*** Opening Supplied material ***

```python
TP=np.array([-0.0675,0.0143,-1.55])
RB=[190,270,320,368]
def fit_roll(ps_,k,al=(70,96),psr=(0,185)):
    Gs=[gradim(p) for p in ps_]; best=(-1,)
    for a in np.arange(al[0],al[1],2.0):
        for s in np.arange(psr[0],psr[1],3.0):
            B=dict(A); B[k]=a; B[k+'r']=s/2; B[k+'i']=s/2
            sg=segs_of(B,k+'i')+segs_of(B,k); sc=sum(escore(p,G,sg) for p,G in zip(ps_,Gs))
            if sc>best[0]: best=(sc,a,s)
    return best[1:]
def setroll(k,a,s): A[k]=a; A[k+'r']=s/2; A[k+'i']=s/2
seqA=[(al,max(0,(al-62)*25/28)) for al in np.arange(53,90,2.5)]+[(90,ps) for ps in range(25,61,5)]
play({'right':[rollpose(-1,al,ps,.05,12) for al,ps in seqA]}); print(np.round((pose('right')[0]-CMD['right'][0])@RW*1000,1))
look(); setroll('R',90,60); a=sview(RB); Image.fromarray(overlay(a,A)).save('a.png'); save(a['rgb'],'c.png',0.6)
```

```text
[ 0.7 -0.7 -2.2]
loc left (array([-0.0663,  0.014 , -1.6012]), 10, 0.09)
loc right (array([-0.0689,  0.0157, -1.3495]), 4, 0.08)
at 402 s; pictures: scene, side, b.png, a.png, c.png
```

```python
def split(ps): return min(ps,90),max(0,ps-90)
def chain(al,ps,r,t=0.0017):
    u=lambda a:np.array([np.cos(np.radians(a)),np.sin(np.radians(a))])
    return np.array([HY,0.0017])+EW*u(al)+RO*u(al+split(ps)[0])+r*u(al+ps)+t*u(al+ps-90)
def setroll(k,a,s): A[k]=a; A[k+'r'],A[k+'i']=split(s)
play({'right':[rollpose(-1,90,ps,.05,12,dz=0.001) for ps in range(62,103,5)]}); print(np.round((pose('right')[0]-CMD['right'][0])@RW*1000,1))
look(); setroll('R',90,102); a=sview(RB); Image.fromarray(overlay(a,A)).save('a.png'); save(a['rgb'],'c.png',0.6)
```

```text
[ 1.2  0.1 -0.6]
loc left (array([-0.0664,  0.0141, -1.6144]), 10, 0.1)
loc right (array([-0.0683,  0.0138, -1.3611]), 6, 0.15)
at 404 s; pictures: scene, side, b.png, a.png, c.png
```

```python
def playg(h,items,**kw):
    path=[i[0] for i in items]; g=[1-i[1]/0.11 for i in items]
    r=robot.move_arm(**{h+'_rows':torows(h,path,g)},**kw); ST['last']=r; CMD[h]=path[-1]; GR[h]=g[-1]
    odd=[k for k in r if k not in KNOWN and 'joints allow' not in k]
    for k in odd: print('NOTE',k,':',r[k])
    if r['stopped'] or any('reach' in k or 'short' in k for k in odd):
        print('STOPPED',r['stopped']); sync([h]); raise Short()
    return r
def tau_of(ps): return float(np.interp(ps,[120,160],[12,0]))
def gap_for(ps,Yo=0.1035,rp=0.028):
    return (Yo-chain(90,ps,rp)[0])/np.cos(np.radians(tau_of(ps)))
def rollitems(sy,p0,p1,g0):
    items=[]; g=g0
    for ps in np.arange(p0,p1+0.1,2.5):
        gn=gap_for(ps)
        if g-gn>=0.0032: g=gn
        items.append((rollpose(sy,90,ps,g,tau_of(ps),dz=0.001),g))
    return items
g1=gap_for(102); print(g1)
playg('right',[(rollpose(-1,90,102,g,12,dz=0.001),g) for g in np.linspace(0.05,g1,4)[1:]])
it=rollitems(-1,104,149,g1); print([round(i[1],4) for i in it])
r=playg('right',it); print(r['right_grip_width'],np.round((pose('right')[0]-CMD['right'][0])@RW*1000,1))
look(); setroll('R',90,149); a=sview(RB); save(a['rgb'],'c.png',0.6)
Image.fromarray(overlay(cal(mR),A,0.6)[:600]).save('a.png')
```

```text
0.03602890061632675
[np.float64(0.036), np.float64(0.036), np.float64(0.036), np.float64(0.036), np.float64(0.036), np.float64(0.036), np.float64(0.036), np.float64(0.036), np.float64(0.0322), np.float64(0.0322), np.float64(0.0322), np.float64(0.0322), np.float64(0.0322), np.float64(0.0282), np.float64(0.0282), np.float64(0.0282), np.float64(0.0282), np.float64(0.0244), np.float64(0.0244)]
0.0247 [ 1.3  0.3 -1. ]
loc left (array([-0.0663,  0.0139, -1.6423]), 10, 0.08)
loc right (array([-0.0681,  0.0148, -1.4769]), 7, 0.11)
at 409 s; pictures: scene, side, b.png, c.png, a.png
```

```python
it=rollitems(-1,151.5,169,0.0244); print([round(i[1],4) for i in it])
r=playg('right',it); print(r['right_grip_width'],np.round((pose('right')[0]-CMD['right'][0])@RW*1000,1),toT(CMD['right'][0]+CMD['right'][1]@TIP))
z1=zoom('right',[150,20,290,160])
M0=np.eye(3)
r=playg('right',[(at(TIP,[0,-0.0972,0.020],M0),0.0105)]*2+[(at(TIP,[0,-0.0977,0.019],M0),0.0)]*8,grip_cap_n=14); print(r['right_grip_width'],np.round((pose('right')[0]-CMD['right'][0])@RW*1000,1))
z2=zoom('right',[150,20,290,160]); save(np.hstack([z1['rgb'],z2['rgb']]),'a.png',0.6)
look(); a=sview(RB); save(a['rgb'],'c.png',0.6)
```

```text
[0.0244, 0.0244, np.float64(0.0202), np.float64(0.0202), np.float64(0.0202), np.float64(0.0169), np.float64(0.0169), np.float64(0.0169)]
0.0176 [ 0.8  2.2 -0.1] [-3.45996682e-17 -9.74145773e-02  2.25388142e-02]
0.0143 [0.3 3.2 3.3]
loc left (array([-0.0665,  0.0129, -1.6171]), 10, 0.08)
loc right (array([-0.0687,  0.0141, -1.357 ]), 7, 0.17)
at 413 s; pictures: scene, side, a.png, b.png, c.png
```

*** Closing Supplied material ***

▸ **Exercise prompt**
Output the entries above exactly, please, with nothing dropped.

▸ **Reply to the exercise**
```python
TP=np.array([-0.0675,0.0143,-1.55])
RB=[190,270,320,368]
def fit_roll(ps_,k,al=(70,96),psr=(0,185)):
    Gs=[gradim(p) for p in ps_]; best=(-1,)
    for a in np.arange(al[0],al[1],2.0):
        for s in np.arange(psr[0],psr[1],3.0):
            B=dict(A); B[k]=a; B[k+'r']=s/2; B[k+'i']=s/2
            sg=segs_of(B,k+'i')+segs_of(B,k); sc=sum(escore(p,G,sg) for p,G in zip(ps_,Gs))
            if sc>best[0]: best=(sc,a,s)
    return best[1:]
def setroll(k,a,s): A[k]=a; A[k+'r']=s/2; A[k+'i']=s/2
seqA=[(al,max(0,(al-62)*25/28)) for al in np.arange(53,90,2.5)]+[(90,ps) for ps in range(25,61,5)]
play({'right':[rollpose(-1,al,ps,.05,12) for al,ps in seqA]}); print(np.round((pose('right')[0]-CMD['right'][0])@RW*1000,1))
look(); setroll('R',90,60); a=sview(RB); Image.fromarray(overlay(a,A)).save('a.png'); save(a['rgb'],'c.png',0.6)
```

```text
[ 0.7 -0.7 -2.2]
loc left (array([-0.0663,  0.014 , -1.6012]), 10, 0.09)
loc right (array([-0.0689,  0.0157, -1.3495]), 4, 0.08)
at 402 s; pictures: scene, side, b.png, a.png, c.png
```

```python
def split(ps): return min(ps,90),max(0,ps-90)
def chain(al,ps,r,t=0.0017):
    u=lambda a:np.array([np.cos(np.radians(a)),np.sin(np.radians(a))])
    return np.array([HY,0.0017])+EW*u(al)+RO*u(al+split(ps)[0])+r*u(al+ps)+t*u(al+ps-90)
def setroll(k,a,s): A[k]=a; A[k+'r'],A[k+'i']=split(s)
play({'right':[rollpose(-1,90,ps,.05,12,dz=0.001) for ps in range(62,103,5)]}); print(np.round((pose('right')[0]-CMD['right'][0])@RW*1000,1))
look(); setroll('R',90,102); a=sview(RB); Image.fromarray(overlay(a,A)).save('a.png'); save(a['rgb'],'c.png',0.6)
```

```text
[ 1.2  0.1 -0.6]
loc left (array([-0.0664,  0.0141, -1.6144]), 10, 0.1)
loc right (array([-0.0683,  0.0138, -1.3611]), 6, 0.15)
at 404 s; pictures: scene, side, b.png, a.png, c.png
```

```python
def playg(h,items,**kw):
    path=[i[0] for i in items]; g=[1-i[1]/0.11 for i in items]
    r=robot.move_arm(**{h+'_rows':torows(h,path,g)},**kw); ST['last']=r; CMD[h]=path[-1]; GR[h]=g[-1]
    odd=[k for k in r if k not in KNOWN and 'joints allow' not in k]
    for k in odd: print('NOTE',k,':',r[k])
    if r['stopped'] or any('reach' in k or 'short' in k for k in odd):
        print('STOPPED',r['stopped']); sync([h]); raise Short()
    return r
def tau_of(ps): return float(np.interp(ps,[120,160],[12,0]))
def gap_for(ps,Yo=0.1035,rp=0.028):
    return (Yo-chain(90,ps,rp)[0])/np.cos(np.radians(tau_of(ps)))
def rollitems(sy,p0,p1,g0):
    items=[]; g=g0
    for ps in np.arange(p0,p1+0.1,2.5):
        gn=gap_for(ps)
        if g-gn>=0.0032: g=gn
        items.append((rollpose(sy,90,ps,g,tau_of(ps),dz=0.001),g))
    return items
g1=gap_for(102); print(g1)
playg('right',[(rollpose(-1,90,102,g,12,dz=0.001),g) for g in np.linspace(0.05,g1,4)[1:]])
it=rollitems(-1,104,149,g1); print([round(i[1],4) for i in it])
r=playg('right',it); print(r['right_grip_width'],np.round((pose('right')[0]-CMD['right'][0])@RW*1000,1))
look(); setroll('R',90,149); a=sview(RB); save(a['rgb'],'c.png',0.6)
Image.fromarray(overlay(cal(mR),A,0.6)[:600]).save('a.png')
```

```text
0.03602890061632675
[np.float64(0.036), np.float64(0.036), np.float64(0.036), np.float64(0.036), np.float64(0.036), np.float64(0.036), np.float64(0.036), np.float64(0.036), np.float64(0.0322), np.float64(0.0322), np.float64(0.0322), np.float64(0.0322), np.float64(0.0322), np.float64(0.0282), np.float64(0.0282), np.float64(0.0282), np.float64(0.0282), np.float64(0.0244), np.float64(0.0244)]
0.0247 [ 1.3  0.3 -1. ]
loc left (array([-0.0663,  0.0139, -1.6423]), 10, 0.08)
loc right (array([-0.0681,  0.0148, -1.4769]), 7, 0.11)
at 409 s; pictures: scene, side, b.png, c.png, a.png
```

```python
it=rollitems(-1,151.5,169,0.0244); print([round(i[1],4) for i in it])
r=playg('right',it); print(r['right_grip_width'],np.round((pose('right')[0]-CMD['right'][0])@RW*1000,1),toT(CMD['right'][0]+CMD['right'][1]@TIP))
z1=zoom('right',[150,20,290,160])
M0=np.eye(3)
r=playg('right',[(at(TIP,[0,-0.0972,0.020],M0),0.0105)]*2+[(at(TIP,[0,-0.0977,0.019],M0),0.0)]*8,grip_cap_n=14); print(r['right_grip_width'],np.round((pose('right')[0]-CMD['right'][0])@RW*1000,1))
z2=zoom('right',[150,20,290,160]); save(np.hstack([z1['rgb'],z2['rgb']]),'a.png',0.6)
look(); a=sview(RB); save(a['rgb'],'c.png',0.6)
```

```text
[0.0244, 0.0244, np.float64(0.0202), np.float64(0.0202), np.float64(0.0202), np.float64(0.0169), np.float64(0.0169), np.float64(0.0169)]
0.0176 [ 0.8  2.2 -0.1] [-3.45996682e-17 -9.74145773e-02  2.25388142e-02]
0.0143 [0.3 3.2 3.3]
loc left (array([-0.0665,  0.0129, -1.6171]), 10, 0.08)
loc right (array([-0.0687,  0.0141, -1.357 ]), 7, 0.17)
at 413 s; pictures: scene, side, a.png, b.png, c.png
```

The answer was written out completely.